Old Oaken Bucket
- Sport: College football
- First meeting: November 14, 1891 Purdue 60, Indiana 0
- Latest meeting: November 28, 2025 Indiana 56, Purdue 3
- Next meeting: November 28, 2026
- Trophy: Old Oaken Bucket (Originated in 1925)

Statistics
- Total meetings: 127 (played annually since 1920)
- All-time series: Purdue leads, 77–44–6
- Trophy series: Purdue leads, 63–34–3 starting 1925
- Largest victory: Purdue, 68–0 (1892)
- Longest win streak: Purdue, 10 (1948–1957)
- Longest unbeaten streak: Purdue, 14 (1948–1961)
- Current win streak: Indiana, 2 (2024–present)

= Old Oaken Bucket =

Trophy that goes to the winner of the Indiana-Purdue college football game

The Old Oaken Bucket is a traveling trophy awarded in American college football as part of the rivalry between the Indiana Hoosiers football team of Indiana University and Purdue Boilermakers football team of Purdue University. It was first awarded in 1925.

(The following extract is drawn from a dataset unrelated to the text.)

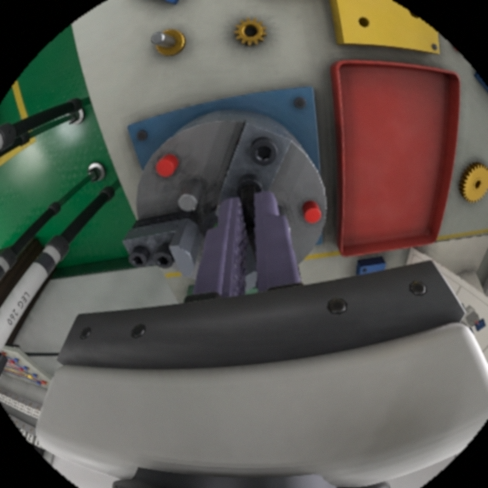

Indiana and Purdue first met on the gridiron in 1891. The rivalry has been renewed annually in peacetime with some exceptions. Purdue leads the overall series 77–44–6. Like many rivalry games, the game is played during the final week of the college football season.

==History of the trophy==
The concept of a trophy for football games played annually between Purdue University and Indiana University was first proposed during a joint meeting of the Chicago chapters of the Indiana and Purdue alumni organizations in 1925:

"discuss the possibility of undertaking worthy joint enterprises in behalf of the two schools."

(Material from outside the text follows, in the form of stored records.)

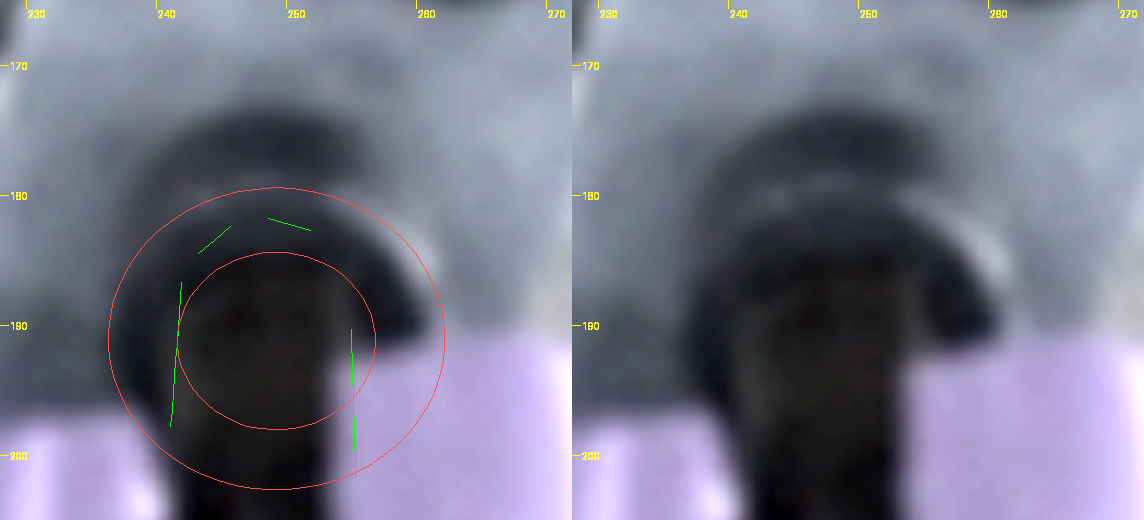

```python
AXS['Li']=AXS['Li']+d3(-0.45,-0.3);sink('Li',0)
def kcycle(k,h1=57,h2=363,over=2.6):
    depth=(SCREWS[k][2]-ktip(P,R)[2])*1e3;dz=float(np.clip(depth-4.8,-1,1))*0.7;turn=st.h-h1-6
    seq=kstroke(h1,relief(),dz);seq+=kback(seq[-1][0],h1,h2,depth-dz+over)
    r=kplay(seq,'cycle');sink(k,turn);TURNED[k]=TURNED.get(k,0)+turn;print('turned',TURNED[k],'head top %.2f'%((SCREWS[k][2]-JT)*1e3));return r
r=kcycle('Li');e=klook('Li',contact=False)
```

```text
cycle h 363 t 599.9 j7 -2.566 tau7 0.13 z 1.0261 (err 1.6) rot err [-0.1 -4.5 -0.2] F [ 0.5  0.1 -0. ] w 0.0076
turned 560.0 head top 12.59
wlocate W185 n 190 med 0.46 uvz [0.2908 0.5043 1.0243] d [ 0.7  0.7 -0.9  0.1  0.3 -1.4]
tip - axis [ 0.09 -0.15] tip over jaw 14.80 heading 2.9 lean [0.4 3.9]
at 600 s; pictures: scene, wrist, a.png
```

During that meeting Indiana alumnus Dr. Clarence Jones and Purdue alumnus Russel Gray were appointed to propose a suitable trophy. At a subsequent meeting in Chicago Jones and Gray recommended some oaken bucket be that trophy and the chapters drafted the resolution that:

"an old oaken bucket as the most typical Hoosier form of trophy, that the bucket should be taken from some well in Indiana, and that a chain to be made of bronze block "I" and "P" letters should be provided for the bucket. The school winning the traditional football game each year should have possession of the "Old Oaken Bucket" until the next game and should attach the block letter representing the winning school to the bail with the score engraved on the latter link."

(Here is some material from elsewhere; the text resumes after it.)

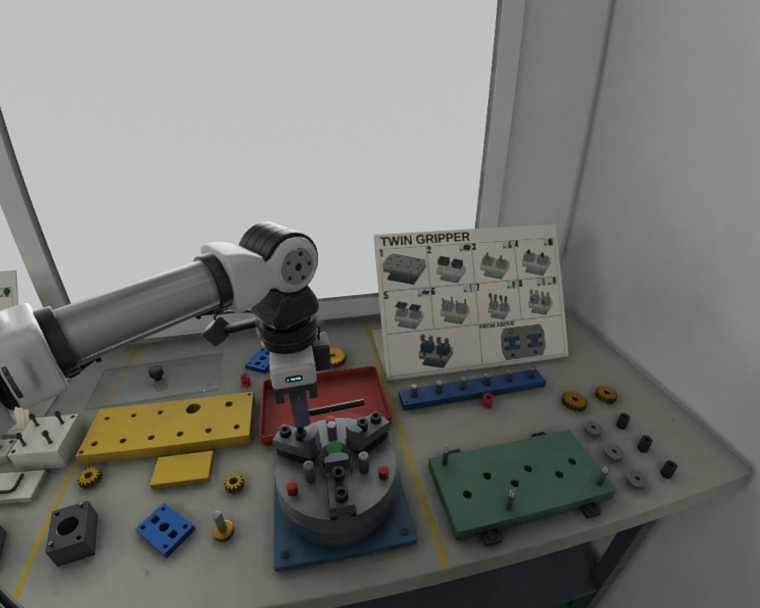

Purdue alumnus Fritz Ernst and Indiana alumnus Whiley J. Huddle were appointed to find a suitable oak bucket. They found such a bucket at the then Bruner family farm between Kent and Hanover in southern Indiana. Although the bucket might have been used at an open well on the Bruner family farm that had been settled during the 1840s, the Bruner family lore indicates that the bucket might have been used by General John Hunt Morgan and his "Raiders" during their jaunt through southeastern Indiana during the Civil War.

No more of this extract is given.